Mary Ahern has green thumb for botanicals, business

Art Naturally Posted on January 3, 2008 by Mary AhernApril 1, 2009  
Excerpt of Article posted in The Times of Northport

Artist cultivates her livelihood like a garden

By Arlene Gross
June 13, 2007 | 02:39 PM

Northport resident Mary Ahern is a successful artist who practices a unique technique she describes as. “Digital Mixed Media Painting”.

Mary Ahern has green thumb for botanicals, businessBut Ahern, who… (was) among the exhibitors at Arts in the Park in Northport July 8, (2007) was not born an artist. “I didn’t come to paint until I was older,” she said. “I didn’t even know I had a facility for it.”

As a young girl, she focused on music: playing trumpet and saxophone for the high school band and conducting her Fort Hamilton High School graduation in Brooklyn with a rousing rendition of Beethoven’s Fifth Symphony.

“I’ve been in the bleeding edge of those kinds of issues,” she said. “In those days, girls didn’t conduct.”

A life-changing moment came in her 20s, when a friend gave her a coffee table book of Georgia O’Keeffe’s paintings.

“I opened it up and turned the pages and wept,” she recalled. “It was completely transforming.

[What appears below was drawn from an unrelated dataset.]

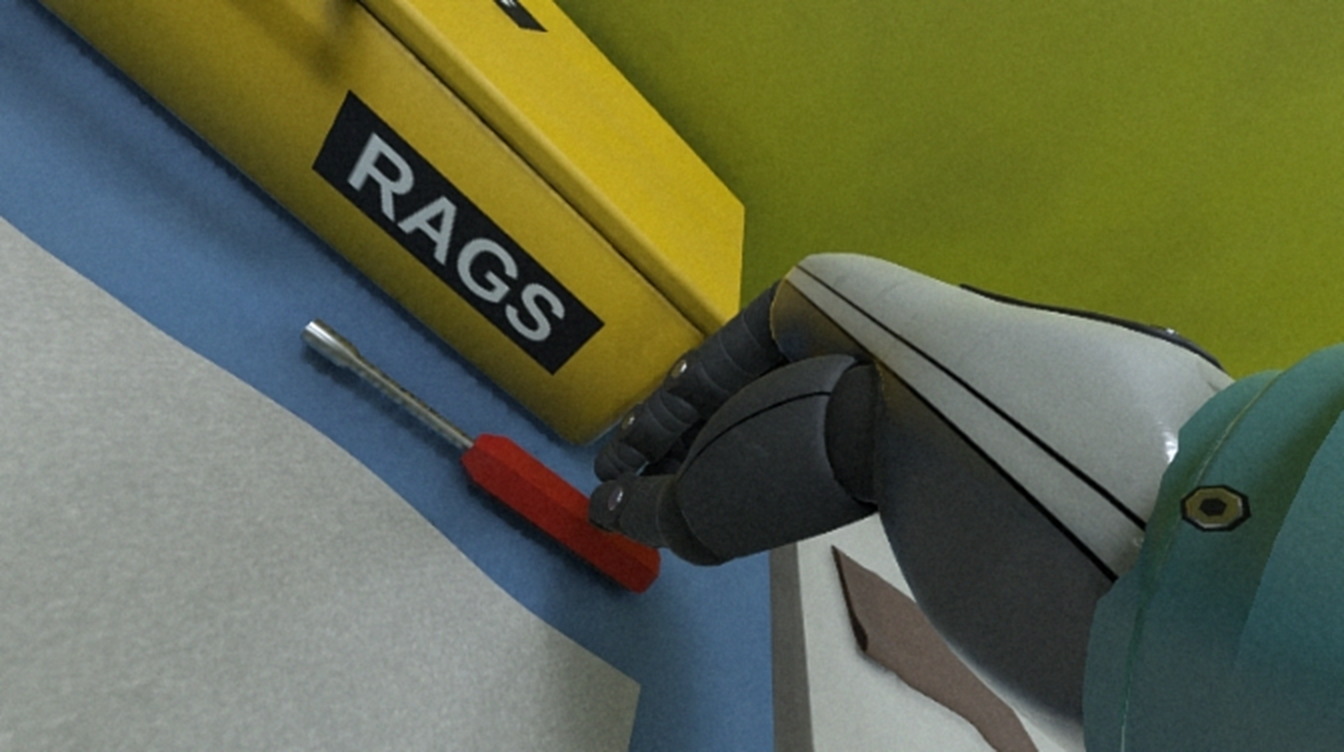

I could only look at 10 pictures a day, it was so overwhelming.”

From that moment, Ahern knew she must study art and, then a resident of Queens, attended Queens College.

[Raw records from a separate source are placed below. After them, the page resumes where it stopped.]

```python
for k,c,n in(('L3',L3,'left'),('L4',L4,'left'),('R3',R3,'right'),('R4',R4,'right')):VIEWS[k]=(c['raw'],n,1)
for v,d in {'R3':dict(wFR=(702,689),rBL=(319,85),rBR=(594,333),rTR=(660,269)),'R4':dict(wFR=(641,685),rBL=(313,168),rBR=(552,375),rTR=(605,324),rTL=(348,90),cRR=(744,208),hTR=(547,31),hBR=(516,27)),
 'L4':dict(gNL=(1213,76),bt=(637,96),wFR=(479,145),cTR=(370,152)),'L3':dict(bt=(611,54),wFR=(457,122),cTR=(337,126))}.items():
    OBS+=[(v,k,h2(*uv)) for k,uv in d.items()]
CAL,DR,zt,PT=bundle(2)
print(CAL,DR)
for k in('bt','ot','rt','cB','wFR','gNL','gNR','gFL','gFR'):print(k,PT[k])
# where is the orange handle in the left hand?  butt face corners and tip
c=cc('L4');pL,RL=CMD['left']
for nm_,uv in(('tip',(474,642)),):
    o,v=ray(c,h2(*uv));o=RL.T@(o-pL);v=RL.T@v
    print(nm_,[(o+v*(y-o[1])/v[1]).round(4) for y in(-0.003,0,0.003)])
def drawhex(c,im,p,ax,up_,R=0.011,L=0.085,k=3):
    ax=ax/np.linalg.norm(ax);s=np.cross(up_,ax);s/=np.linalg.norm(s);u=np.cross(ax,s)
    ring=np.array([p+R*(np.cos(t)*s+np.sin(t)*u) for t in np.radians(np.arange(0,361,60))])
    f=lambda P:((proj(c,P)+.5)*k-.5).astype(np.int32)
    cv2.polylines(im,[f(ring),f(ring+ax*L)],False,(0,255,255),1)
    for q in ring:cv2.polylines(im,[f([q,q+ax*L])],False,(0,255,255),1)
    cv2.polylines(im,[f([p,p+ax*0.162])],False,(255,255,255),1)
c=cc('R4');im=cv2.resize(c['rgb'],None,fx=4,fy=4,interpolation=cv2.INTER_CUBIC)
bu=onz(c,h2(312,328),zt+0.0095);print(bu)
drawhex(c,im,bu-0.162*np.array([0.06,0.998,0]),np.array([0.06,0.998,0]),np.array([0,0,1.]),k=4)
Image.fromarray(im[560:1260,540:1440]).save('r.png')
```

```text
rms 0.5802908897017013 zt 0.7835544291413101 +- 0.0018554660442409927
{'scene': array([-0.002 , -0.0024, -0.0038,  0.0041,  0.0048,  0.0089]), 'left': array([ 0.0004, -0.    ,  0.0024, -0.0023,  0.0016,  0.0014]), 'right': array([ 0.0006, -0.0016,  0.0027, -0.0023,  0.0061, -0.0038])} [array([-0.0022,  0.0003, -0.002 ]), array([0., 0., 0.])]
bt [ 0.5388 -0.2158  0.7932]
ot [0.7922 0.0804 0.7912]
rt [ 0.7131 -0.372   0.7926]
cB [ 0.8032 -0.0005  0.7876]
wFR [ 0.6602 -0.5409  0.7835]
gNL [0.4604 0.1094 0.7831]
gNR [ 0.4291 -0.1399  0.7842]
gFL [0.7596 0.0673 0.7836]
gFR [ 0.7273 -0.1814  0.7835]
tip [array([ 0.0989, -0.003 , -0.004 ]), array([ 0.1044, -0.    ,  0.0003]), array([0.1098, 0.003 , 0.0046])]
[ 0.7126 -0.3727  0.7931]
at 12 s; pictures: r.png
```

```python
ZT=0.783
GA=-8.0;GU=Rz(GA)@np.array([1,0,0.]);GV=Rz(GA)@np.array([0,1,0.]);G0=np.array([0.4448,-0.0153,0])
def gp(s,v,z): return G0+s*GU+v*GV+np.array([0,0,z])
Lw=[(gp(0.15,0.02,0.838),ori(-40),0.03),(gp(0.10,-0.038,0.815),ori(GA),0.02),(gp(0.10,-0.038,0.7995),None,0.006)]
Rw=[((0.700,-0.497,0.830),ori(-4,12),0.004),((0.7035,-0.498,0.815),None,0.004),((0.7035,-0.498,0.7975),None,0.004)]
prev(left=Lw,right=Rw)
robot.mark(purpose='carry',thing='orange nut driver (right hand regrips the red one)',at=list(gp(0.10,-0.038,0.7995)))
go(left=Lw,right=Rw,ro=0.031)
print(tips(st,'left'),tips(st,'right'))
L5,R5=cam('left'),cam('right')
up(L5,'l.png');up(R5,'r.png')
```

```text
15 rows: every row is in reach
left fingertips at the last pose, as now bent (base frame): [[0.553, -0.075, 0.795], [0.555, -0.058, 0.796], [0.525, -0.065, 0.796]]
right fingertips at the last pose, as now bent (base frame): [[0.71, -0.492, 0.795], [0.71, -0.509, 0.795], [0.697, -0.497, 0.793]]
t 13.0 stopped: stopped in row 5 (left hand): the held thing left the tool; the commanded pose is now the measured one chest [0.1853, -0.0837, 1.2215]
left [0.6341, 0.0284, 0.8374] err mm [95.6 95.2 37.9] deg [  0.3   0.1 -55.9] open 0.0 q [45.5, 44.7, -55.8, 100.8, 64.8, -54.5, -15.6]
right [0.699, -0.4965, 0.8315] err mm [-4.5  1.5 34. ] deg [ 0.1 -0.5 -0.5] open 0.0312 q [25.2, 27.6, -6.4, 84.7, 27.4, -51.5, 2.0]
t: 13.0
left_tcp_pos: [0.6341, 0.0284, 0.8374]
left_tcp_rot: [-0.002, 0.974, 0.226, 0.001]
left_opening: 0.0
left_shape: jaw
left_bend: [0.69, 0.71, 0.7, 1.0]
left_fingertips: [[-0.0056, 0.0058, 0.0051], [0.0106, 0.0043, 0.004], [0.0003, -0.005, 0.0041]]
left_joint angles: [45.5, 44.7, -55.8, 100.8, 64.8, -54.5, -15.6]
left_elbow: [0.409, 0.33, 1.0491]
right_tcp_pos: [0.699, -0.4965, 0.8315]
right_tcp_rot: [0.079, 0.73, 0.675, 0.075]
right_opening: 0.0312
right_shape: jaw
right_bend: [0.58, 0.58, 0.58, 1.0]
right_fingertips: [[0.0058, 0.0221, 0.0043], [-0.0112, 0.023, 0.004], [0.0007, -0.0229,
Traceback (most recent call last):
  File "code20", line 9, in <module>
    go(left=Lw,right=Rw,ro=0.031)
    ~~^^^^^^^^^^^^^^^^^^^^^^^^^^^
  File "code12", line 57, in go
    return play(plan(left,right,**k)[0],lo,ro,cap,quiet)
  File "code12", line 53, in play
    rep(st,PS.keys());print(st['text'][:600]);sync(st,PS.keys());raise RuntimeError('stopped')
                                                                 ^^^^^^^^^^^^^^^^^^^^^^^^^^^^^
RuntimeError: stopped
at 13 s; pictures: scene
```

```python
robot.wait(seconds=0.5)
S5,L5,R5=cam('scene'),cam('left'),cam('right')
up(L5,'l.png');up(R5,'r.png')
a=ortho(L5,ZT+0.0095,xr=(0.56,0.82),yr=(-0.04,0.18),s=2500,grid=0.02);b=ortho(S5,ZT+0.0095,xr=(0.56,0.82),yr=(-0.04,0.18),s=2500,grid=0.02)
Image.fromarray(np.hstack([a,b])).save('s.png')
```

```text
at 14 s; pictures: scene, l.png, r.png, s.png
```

Although she was influenced by O’Keeffe and painted similar subjects, such as close-up and sensual florals, Ahern said she did not mimic her idol’s technique. Whereas O’Keeffe painted with direct and rapid strokes, Ahern’s traditional paintings were created in grisaille, or gray scale, and layered with washes of pigment on top, giving the subjects a glow through the optical blending of glazes of pigment.

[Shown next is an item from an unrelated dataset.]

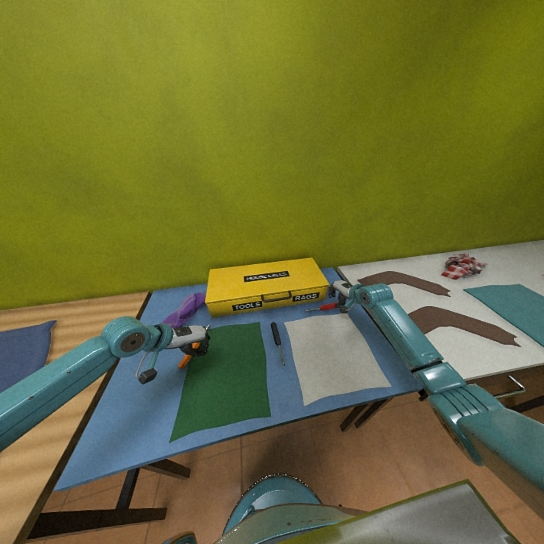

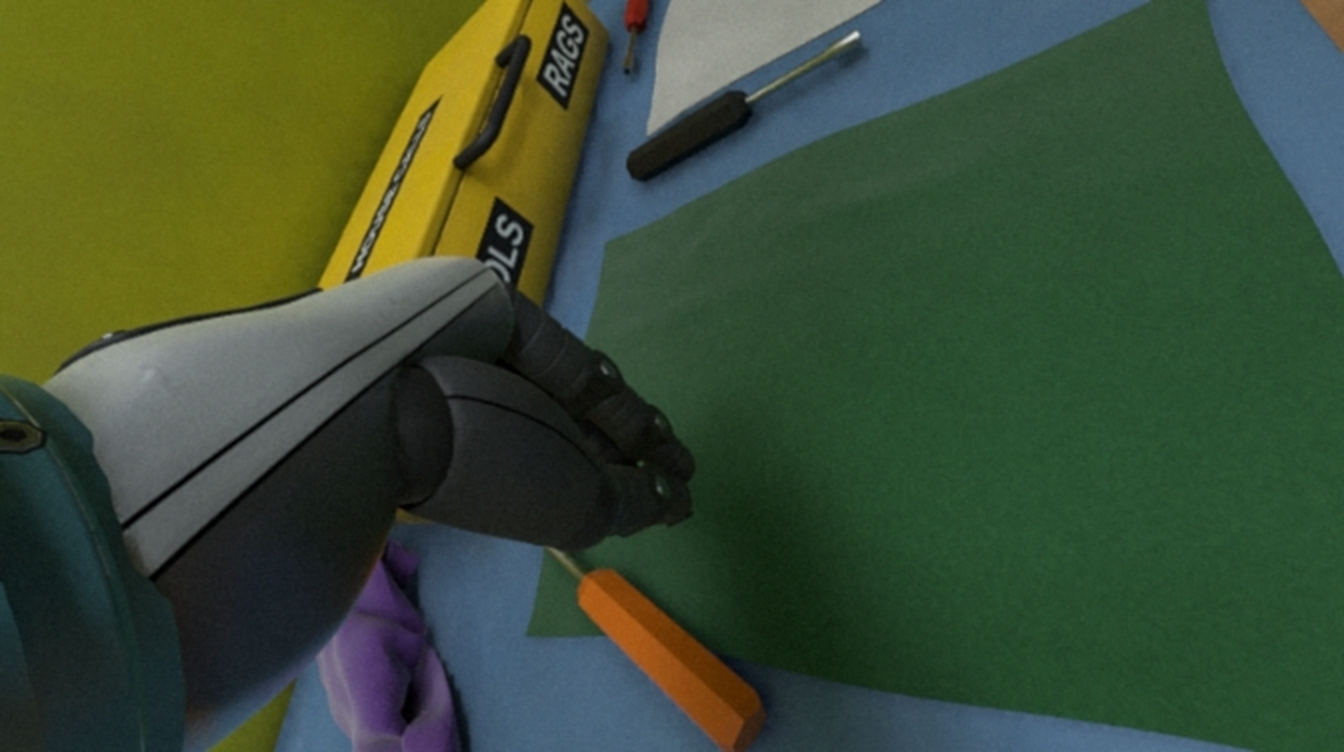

After divorcing her first husband, Ahern took a job at Barnard College’s career counseling office, where she herself was able to get some career guidance. Through her Barnard position, she attended Columbia University for free by working there while raising sons, Chris and Michael, then ages 10 and 8.

“I knew if I couldn’t stay home and be a mom and paint, I had to make a decision: I’m going to make as much money as possible,” she said.

With profit in mind, Ahern went into technology sales, selling computer graphics and eventually becoming Northeast regional sales manager at Chyron Corporation in Melville (and a National Marketing Manager at The Dynatech Video Group.) Then she started Online Design, a digital graphics company.

For Ahern, feminism was not a word to bandy about but, rather, her day-to-day reality – working as a single mother in a male-dominated industry.

“My single-minded focus on providing a good life for my sons enabled me to ignore the tremendous obstacles, prejudice, emotional assault and loneliness that comes from breaking through social barriers,” she said. “I, like my father, pulled myself up by my bootstraps. As a woman in a male industry however, I, like Ginger Rogers, did everything in high heels and backwards.”

In 1989, Ahern fulfilled her dream of buying a house with a spacious garden in Northport, which she said, “was like a step back in time to a slower and more gracious lifestyle.”

“The center of town with a Main Street embedded with trolley tracks leading to the harbor breezes and music in the gazebo captured my attention and insisted upon my attendance. I needed to move here.”

Eleven years later, she renovated her home, adding an airy, second floor art studio, and now natural light trickles throughout.

The garden, which Ahern designed, encircles the house, with its artfully designated focal points and meandering paths, everything flowing gracefully.

“I practice nonviolent gardening – no rose bushes to stab you – all soft inviting plants,” she said.

Seventeen years after her first marriage ended, Ahern married David Ruedeman, an engineer at Chyron. The couple worked together there but got to know one another only when he became a client of Online Design. This year will mark the couple’s 10th anniversary…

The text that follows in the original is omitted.